Boko Haram attacks in Adamawa State have included coordinated attacks on businesses, civilians, police stations and government offices in January 2012 that left at least 180 people dead; a November 2015 market suicide bomb that killed 30; and December 2016 double-suicide bombings that left at least 57 people dead, ACI Africa reports.

At the peak of the insurgency, many people — an estimated 400,000 — came into Yola seeking shelter. Mamza says the experience traumatized many, and many were killed.

“It’s hard to figure out if there is even one family that has not lost at least one person,” Mamza lamented, adding that he himself lost his older brother, as well as several cousins and uncles.

“Almost everybody has been affected in one way or another.”

By 2016, he said, many of the internally displaced persons (IDPs) who had come to Yola sought to return to their homes.

“But unfortunately, before they went back their homes were already completely destroyed, and then there were land mines on their farms, even in their houses,” Mamza said.

“It wasn’t easy. Some of them had to come back because they had nothing to hang on to, they had no food, they had no shelter.”

This past February, Mamza oversaw the construction of several houses in his diocese meant to accommodate victims of Boko Haram.

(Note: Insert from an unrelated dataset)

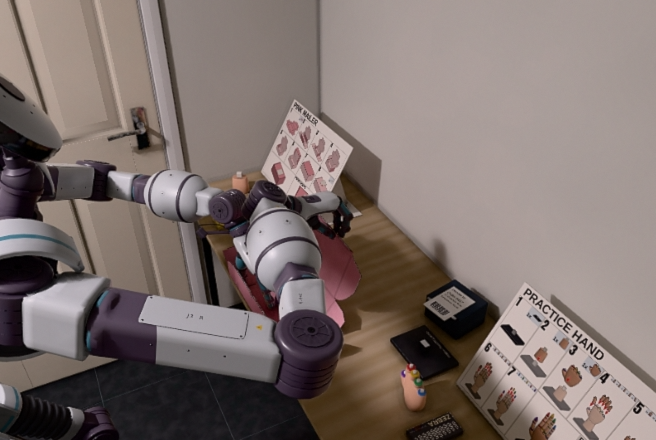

In Nigeria as a whole, at least 60,000 Christians have been killed in the past two decades. An estimated 3,462 Christians were killed in Nigeria in the first 200 days of 2021, or 17 per day, according to a new study.

Nigeria is Africa’s most populous nation and the demographics overall are almost evenly split between Christians and Muslims. Nigeria’s Christians, especially in the northern part of the country, have for the past several decades been subjected to brutal property destruction, killings, and kidnappings, often at the hands of Islamic extremist groups.

Part of the problem, Nigerian Christians have told CNA, is that the Muslim-controlled government has largely responded slowly, inadequately, or not at all to the problem of Christian persecution.

Fulani herdsmen, a Musim ethnic group, have been responsible for the most killings as of late, having murdered an estimated 1,909 Christians in the first 200 days of 2021.

Eric Patterson, executive vice president of the Religious Freedom Institute, told EWTN News Nightly on Wednesday that the U.S. Secretary of State has argued that much of the Muslim-on-Christian violence has to do with land and water rights.

“That type of materialist worldview really does not explain what’s going on,” Patterson asserted, and said the U.S. de-listing of Nigeria sends a message to the government that they can continue to “look the other way” and that the persecution can continue with impunity.

Mumza, too, emphatically disputed the claim that Fulani herder violence is mainly based on economic disputes, asserting instead that anti-Christian sentiment is at play. If it is a conflict over resources, Mumza asked, why do the herdsmen need to go to a house in the middle of the night, kill everyone in the household, and burn the house down?

Mumza concluded his interview by asking for prayers, particularly asking that people pray that the faith of persecuted Nigerian Christians be strengthened.

“We are ready to die for our faith,” he said emphatically.